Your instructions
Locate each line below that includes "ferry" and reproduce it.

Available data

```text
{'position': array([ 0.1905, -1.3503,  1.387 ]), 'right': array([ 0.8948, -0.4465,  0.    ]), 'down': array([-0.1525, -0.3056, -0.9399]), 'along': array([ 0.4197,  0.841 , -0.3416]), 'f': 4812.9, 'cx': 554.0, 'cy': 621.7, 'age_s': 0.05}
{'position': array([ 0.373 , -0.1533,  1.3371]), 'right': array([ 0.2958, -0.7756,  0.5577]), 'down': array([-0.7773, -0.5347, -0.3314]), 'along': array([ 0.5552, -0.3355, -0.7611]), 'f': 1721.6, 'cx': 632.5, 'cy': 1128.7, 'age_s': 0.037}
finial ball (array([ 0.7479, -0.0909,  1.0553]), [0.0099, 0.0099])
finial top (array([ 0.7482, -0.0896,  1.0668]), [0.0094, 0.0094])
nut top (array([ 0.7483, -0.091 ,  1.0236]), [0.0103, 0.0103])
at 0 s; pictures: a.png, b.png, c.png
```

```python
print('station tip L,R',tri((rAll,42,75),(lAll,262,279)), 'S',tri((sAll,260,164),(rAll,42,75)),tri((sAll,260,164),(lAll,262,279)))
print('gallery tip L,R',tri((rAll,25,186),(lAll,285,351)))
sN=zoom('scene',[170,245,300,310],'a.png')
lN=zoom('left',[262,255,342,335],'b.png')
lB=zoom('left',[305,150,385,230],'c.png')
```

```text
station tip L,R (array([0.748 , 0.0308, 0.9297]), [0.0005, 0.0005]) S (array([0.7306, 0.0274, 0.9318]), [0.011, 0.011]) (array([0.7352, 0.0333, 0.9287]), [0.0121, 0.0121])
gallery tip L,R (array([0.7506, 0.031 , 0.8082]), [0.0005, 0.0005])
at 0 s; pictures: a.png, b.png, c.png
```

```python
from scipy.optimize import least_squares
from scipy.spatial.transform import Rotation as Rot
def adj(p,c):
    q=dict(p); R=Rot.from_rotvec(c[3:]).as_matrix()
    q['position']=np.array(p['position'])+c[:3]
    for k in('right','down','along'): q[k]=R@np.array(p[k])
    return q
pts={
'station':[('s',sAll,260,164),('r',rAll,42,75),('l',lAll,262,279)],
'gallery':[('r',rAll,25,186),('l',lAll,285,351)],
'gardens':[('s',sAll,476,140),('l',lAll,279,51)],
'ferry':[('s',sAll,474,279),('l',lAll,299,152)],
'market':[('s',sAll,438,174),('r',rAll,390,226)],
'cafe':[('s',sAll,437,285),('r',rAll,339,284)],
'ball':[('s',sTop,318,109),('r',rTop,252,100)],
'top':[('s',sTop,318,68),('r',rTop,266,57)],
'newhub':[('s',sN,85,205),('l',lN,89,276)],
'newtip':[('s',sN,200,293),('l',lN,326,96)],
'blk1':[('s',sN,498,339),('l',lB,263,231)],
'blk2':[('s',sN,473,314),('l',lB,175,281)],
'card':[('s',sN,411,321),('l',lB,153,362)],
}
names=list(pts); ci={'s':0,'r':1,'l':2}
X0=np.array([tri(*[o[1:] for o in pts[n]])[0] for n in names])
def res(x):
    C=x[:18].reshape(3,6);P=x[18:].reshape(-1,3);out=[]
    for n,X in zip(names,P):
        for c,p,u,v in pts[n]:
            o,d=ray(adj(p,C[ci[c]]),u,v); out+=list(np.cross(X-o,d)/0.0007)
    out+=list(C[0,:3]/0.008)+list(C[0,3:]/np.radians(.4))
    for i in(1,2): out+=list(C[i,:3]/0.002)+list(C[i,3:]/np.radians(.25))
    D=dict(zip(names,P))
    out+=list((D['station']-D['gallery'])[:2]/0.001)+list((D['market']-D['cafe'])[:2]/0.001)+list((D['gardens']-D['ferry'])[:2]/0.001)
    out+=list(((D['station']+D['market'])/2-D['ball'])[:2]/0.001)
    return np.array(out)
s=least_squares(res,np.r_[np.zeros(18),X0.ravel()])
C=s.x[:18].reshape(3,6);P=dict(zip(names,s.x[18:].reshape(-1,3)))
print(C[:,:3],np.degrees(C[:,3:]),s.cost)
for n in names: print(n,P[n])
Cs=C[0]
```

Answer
'ferry':[('s',sAll,474,279),('l',lAll,299,152)],
    out+=list((D['station']-D['gallery'])[:2]/0.001)+list((D['market']-D['cafe'])[:2]/0.001)+list((D['gardens']-D['ferry'])[:2]/0.001)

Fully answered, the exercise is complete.